By what strange law of mind is it that an idea long overlooked, and trodden under foot as a useless stone, suddenly sparkles out in new light as a discovered diamond?
Harriet Beecher Stowe (1811–96) American Abolitionist, Author

To have a great idea, have a lot of them.
Thomas Edison (1847–1931) American Inventor, Scientist, Entrepreneur

Our ideas, like orange-plants, spread out in proportion to the size of the box which imprisons the roots.
Edward Bulwer-Lytton, 1st Baron Lytton (1803–73) British Novelist, Poet, Politician

Ideas have become far more important to us than action – ideas so cleverly expressed in books by the intellectuals in every field. The more cunning, the more subtle, those ideas are the more we worship them and the books that contain them. We are those books, we are those ideas, so heavily conditioned are we by them. We are forever discussing ideas and ideals and dialectically offering opinions. Every religion has its dogma, its formula, its own scaffold to reach the gods, and when inquiring into the beginning of thought we are questioning the importance of this whole edifice of ideas. We have separated ideas from action because ideas are always of the past and action is always the present – that is, living is always the present.

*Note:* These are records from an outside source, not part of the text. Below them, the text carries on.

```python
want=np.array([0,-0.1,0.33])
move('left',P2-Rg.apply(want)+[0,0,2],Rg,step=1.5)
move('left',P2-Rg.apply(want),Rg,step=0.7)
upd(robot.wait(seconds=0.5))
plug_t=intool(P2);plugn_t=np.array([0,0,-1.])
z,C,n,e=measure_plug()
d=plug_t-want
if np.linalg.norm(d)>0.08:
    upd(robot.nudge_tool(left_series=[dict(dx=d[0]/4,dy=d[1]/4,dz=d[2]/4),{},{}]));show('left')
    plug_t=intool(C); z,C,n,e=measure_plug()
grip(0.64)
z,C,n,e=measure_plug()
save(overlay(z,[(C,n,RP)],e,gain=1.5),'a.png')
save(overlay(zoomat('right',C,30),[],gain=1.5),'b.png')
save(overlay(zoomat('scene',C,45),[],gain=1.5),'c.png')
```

We are afraid of living and therefore the past, as ideas, has become so important to us.
Jiddu Krishnamurti (1895–1986) Indian Philosopher

An idea that is not dangerous is unworthy to be called an idea at all.
Elbert Hubbard (1856–1915) American Writer, Publisher, Artist, Philosopher

Of course all life is a process of breaking down, but the blows that do the dramatic side of the work – the big sudden blows that come, or seem to come, from outside – the ones you remember and blame things on and, in moments of weakness, tell your friends about, don’t show their effect all at once. There is another sort of blow that comes from within – that you don’t feel until it’s too late to do anything about it, until you realize with finality that in some regard you will never be as good a man again. The first sort of breakage seems to happen quick – the second kind happens almost without your knowing it but is realized suddenly indeed. Before I go on with this short history, let me make a general observation – the test of a first-rate intelligence is the ability to hold two opposed ideas in the mind at the same time, and still retain the ability to function. One should, for example, be able to see that things are hopeless and yet be determined to make them otherwise.
F. Scott Fitzgerald (1896–1940) American Novelist

They come into being not through demonstration but through revelation, through the medium of powerful personalities.
Albert Einstein (1879–1955) German-born Physicist

The soft-minded man always fears change. He feels security in the status quo, and he has an almost morbid fear of the new. For him, the greatest pain is the pain of a new idea.
Martin Luther King, Jr. (1929–68) American Civil Rights Leader, Clergyman

There are no new ideas. There are only new ways of making them felt.
Audre Lorde (1934–92) American Poet, Activist

You can judge your age by the amount of pain you feel when you come in contact with a new idea.
John Nuveen

A pile of rocks ceases to be a rock when somebody contemplates it with the idea of a cathedral in mind.